Vor der TV-Debatte wird gebetet. Die 115 Zuschauer im Saal 6 des "Flix Brewhouse"-Kino in Des Moines falten die Hände und senken den Kopf. "Herr, halte deine schützende Hand über unserem Land, helfe den Schwachen. Herr, halte auch deine schützende Hand über Dr. Carson, unseren nächsten Präsidenten", sagt ein Mann vor der Leinwand und aus 115 Kehlen schallt es "Amen!"
Wen diese Menschen als Nachfolger von Barack Obama als US-Präsident im Weißen Haus sehen wollen, ist klar: Sie tragen "Ben 2016"-Aufkleber an der Brust und schwenken Schilder, auf denen "Carson 2016. Heal. Inspire. Revive" steht. Heilen, inspirieren und (Amerikas Größe) wiederbeleben, all das verspricht der 64-jährige Ben Carson, der neben Donald Trump die Überraschung des Vorwahlkampfs der Republikaner ist. Der ehemalige Gehirnchirurg führt mit 28 Prozent in Iowa in allen Umfragen und liegt sogar in der jüngsten landesweiten Erhebung vor Trump.
Hinter den Zahlen verbirgt sich ein interessantes Phänomen. Wie der Milliardär Trump hat der Afroamerikaner noch nie ein politisches Amt innegehabt, doch dies macht ihn für viele Besucher attraktiv. "Dr. Carson ist nicht wie all die anderen Kandidaten vor ihm. Er macht mir Hoffnung", sagt William Morris. Der 58-jährige Anwalt ist einer von allenfalls zehn Schwarzen, die die Debatte aus Colorado mit anderen Carson-Fans im Kinosaal gucken. Dessen Hautfarbe spiele aber keine Rolle: "Mir sind Carsons Glaube und sein Auftreten wichtiger."
Nach der zweistündigen Übertragung und Gesprächen mit mehreren Zuschauern wird deutlich, dass die Basis die Kandidaten nach anderen Kriterien bewertet als die Experten in den TV-Studios.
Höflichkeit zahlt sich aus. Der 64-jährige Mediziner ist stets ruhig, er erhebt selten seine Stimme und verkündete schon am Anfang der Debatte, dass er sich an Reagans "11th Commandment" (das elfte Gebot) halten wolle. Nach dieser Regel soll kein Republikaner einen anderen kritisieren. Während Analysten Carson "Passivität" unterstellen und sein Konkurrent Trump über dessen "Schläfrigkeit" witzelt, kommt Höflichkeit bei vielen Wählern an.
"Mir gefällt es sehr, dass er nicht aggressiv auftritt und die anderen nicht angreift", sagt Ben Dreyer. Der 36-jährige Versicherungsmakler ist überzeugt, dass es der Grand Old Party schadet, wenn sich die Kandidaten gegenseitig niedermachen.
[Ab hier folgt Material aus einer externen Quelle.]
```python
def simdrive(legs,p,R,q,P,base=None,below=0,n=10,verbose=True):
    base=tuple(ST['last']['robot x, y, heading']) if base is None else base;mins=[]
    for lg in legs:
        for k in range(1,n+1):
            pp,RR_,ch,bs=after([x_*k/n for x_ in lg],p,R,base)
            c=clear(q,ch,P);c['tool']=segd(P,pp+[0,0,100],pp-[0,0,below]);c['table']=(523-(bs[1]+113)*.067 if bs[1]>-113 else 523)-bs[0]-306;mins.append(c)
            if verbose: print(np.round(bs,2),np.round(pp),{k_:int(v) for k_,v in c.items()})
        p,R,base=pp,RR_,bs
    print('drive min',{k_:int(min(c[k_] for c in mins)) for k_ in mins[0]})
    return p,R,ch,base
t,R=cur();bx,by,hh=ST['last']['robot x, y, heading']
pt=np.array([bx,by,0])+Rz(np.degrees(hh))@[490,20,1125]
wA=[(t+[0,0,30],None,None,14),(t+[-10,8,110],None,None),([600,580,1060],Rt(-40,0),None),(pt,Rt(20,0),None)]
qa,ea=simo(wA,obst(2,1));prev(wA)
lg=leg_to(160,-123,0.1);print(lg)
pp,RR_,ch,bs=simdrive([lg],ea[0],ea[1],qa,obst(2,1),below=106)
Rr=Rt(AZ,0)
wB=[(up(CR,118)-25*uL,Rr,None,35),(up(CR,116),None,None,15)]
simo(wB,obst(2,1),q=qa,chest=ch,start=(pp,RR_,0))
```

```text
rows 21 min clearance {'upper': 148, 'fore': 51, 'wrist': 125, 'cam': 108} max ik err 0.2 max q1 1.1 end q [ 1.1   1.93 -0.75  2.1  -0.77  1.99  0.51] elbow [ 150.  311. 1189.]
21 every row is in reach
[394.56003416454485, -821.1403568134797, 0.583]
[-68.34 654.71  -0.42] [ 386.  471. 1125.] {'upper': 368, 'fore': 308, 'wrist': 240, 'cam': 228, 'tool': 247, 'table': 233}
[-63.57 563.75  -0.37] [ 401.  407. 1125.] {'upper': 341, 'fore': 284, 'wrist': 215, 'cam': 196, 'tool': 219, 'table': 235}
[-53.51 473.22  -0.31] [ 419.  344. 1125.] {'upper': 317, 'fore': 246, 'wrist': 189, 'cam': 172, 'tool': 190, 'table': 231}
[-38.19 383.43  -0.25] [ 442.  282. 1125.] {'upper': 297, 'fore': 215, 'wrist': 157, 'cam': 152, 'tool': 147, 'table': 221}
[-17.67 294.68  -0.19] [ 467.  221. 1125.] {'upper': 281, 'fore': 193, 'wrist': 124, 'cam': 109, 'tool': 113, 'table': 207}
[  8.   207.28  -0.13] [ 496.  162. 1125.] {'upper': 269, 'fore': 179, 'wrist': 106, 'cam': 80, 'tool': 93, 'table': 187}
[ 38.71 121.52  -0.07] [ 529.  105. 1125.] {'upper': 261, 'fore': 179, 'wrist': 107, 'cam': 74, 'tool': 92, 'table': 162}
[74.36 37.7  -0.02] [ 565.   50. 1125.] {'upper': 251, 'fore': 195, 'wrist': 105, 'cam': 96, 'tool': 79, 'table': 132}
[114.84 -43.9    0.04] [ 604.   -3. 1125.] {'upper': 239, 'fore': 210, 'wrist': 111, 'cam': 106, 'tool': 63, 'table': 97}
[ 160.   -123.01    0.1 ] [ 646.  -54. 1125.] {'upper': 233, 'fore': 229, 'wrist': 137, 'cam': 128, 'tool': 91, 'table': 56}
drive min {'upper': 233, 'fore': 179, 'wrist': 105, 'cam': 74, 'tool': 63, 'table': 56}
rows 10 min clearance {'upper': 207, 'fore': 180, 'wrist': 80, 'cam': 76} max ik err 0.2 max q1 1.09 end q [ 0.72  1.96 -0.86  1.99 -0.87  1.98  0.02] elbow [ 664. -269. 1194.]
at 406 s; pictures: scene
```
Carsons höfliches Auftreten erklärt seine enorme Popularität: In Iowa, wo am 1. Februar die erste Vorwahl stattfindet, finden ihn 84 Prozent der Wähler sympathisch. Wenn Carson etwas kritisiert, dann sind es jene Dinge, die fast alle Konservativen hassen: Etwa staatliche Subventionen ("ein Haufen Müll") und die Political Correctness, die die USA angeblich ruinieren.
Die Verachtung für Washington ist enorm. Es überrascht wenig, dass Ben Carson bei diesem Heimspiel den lautesten Applaus erhält. Doch es fällt auf, für wen das Publikum nie klatscht: Wenn Ohios Gouverneur John Kasich seine Erfahrung im Weißen Haus und als Abgeordneter betont - und wenn Jeb Bush das Wort ergreift. Beide verkörpern das Polit-Establishment in der Hauptstadt Washington, das als korrupt und ungerecht empfunden wird.
"Die Abgeordneten im Kongress denken nur an ihre Wiederwahl", schimpft Bart Collins. Der 61-Jährige sammelte schon Unterschriften für die "Run Ben Run"-Kampagne, um Carson zur Kandidatur zu bewegen. Diese Wut auf Washington macht den lärmenden Außenseiter Donald Trump für viele attraktiv, doch auch Gouverneure wie Chris Christie können mit donnerndem Applaus rechnen, wenn sie rufen: "Wenn euch Washington etwas Kostenloses verspricht, dann haltet euer Portemonnaie fest. Dann wird es teuer."